Take, for example, the number of insured Americans. President Obama, and most surveys, put the number of Americans without health insurance at between 30 and 45 million. That's nonsense, said Dr. Rick Elimon, a general-practice surgeon from North Little Rock, Ark.

"It's totally blown out of proportion," he said. If you subtract illegal immigrants and those who intentionally choose not to buy health insurance, the number is closer to 10 million. "You're always going to have people who are not going to have insurance because they don't want it," he said.

They're people like Elimon's healthy (and employed) 28-year-old son, who his father said wants to spend money on other things, and Jan DeLand of Anchorage, Alaska, who said she gets along fine without insurance, and chafes at a government-imposed mandate to purchase insurance.

"That's not been my priority," she said. "I don't want to be forced into a system that I didn't choose."

Underlying the resistance to health care reform is a deep and abiding distrust of government. Delegates booed at any mention of "Obamacare," and cheered Texas Gov. Rick Perry when he decried a government that "has its hands too far in our pockets and its nose too deep in our business."

"We just need to go back to what Mr. Reagan said," said Marsalis' husband, William, a retired government engineer. "Government is the problem, not the solution."

Many attendees drew a distinction between access to health care and health care reform. Anyone who needs treatment, they said, can get the care they need. How they pay for it is their problem, no one else's.

"Personal responsibility is not something people want to do anymore," said Debbie Michael of Mount Airy, Md. "We expect the government to do it all."

Mandi Campbell, a 24-year-old graduate of Liberty University Law School who now works with the conservative legal firm Liberty Counsel, cited an uninsured friend who was injured in a skiing accident. The $10,000 MRI was eventually written off by the hospital, she said, when her friend couldn't afford to pay.

"So if someone truly needs care and emergency attention," she said, "there are options."

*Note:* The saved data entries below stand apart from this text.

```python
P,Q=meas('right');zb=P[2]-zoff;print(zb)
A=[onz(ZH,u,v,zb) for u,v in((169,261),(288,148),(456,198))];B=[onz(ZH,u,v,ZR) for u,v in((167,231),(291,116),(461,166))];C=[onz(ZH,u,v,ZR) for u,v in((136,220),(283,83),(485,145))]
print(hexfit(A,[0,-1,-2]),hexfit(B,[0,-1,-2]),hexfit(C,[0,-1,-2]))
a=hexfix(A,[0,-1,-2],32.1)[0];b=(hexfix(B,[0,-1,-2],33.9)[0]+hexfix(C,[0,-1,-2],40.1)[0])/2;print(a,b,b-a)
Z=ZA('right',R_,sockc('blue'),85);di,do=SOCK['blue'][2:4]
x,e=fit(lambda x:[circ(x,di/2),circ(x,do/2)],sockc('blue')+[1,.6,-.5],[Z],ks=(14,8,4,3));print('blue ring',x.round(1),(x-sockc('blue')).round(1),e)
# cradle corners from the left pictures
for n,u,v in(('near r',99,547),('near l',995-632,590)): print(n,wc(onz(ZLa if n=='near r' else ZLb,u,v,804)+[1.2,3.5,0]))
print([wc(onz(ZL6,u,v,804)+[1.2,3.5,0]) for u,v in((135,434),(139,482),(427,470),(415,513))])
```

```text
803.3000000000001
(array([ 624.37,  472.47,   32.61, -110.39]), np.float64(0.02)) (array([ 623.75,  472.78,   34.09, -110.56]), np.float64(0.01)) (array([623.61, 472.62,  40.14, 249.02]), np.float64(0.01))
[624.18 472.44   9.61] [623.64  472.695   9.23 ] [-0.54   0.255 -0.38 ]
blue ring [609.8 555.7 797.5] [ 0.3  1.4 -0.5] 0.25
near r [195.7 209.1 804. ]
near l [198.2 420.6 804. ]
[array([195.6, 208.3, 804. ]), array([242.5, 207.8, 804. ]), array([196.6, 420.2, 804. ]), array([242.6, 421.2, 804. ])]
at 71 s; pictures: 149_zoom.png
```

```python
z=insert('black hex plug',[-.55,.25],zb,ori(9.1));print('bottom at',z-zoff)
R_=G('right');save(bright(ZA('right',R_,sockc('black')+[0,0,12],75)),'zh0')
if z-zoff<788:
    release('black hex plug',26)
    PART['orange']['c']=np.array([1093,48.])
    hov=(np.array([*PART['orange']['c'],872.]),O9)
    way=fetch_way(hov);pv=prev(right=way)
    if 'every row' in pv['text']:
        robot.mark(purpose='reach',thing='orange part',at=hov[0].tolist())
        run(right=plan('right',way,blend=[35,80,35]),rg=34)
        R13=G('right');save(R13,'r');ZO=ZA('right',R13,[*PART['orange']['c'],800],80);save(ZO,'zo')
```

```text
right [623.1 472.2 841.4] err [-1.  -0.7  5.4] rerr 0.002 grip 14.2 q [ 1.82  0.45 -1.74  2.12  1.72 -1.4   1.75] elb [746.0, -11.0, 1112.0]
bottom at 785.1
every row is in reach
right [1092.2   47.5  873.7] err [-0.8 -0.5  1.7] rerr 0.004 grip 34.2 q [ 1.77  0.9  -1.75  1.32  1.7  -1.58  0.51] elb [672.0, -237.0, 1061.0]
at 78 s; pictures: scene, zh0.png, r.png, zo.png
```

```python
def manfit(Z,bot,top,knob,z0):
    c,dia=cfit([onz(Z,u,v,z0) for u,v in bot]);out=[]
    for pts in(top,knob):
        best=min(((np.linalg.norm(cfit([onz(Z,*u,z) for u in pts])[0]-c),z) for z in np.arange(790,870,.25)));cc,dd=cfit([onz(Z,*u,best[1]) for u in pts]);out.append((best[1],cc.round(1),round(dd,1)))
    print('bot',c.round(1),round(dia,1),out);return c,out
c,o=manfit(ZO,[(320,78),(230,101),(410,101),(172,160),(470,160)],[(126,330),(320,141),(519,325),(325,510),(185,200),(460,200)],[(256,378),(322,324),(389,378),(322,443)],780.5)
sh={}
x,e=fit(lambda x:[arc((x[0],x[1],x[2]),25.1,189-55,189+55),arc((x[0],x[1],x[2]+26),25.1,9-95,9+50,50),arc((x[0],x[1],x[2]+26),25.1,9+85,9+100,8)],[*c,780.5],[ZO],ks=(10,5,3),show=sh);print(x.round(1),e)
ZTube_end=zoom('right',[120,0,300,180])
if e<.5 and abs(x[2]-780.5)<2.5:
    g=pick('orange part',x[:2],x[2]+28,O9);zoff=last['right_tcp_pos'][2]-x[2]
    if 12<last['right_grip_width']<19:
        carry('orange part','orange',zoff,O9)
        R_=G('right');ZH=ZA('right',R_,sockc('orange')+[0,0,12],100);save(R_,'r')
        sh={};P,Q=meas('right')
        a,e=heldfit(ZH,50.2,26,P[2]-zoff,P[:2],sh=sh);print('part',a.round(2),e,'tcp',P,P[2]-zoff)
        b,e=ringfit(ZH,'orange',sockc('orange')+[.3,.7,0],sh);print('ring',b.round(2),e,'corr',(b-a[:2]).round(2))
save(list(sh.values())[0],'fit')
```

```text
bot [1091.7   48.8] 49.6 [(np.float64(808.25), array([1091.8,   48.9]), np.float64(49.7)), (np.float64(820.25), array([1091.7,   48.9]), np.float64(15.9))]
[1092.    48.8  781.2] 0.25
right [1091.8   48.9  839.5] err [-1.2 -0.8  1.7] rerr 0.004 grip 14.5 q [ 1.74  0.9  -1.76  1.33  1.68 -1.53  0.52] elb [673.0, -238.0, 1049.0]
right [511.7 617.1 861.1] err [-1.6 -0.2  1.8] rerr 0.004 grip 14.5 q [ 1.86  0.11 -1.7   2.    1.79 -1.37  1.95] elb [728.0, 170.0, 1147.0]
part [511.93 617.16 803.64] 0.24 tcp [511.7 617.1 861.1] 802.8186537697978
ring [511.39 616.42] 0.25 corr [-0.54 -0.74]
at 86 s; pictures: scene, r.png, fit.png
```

Still, some attendees said there is room for improvement. Lorie Watson, a nurse from Simpsonville, S.C., works for an insurance company administrating third-party claims and worries about the high costs of drugs and tests. She said Washington could have "a limited role in reform, but not in providing health care."

Tony Perkins, the president of the Family Research Council and FRC Action, which hosted the summit, said if you take a "government take-over" of health care and federal funding for abortion off the table, there is room to discuss making insurance more "accessible and affordable," starting with protecting doctors from malpractice suits and making insurance "portable" across state lines and jobs.

"That's a conversation we need to have," he said.

But for many conservatives, it's not a conversation that should involve any government agency.

"I don't want the same people who are running the DMV," said Howard University law student Mike Blackmon, "to be running my health care."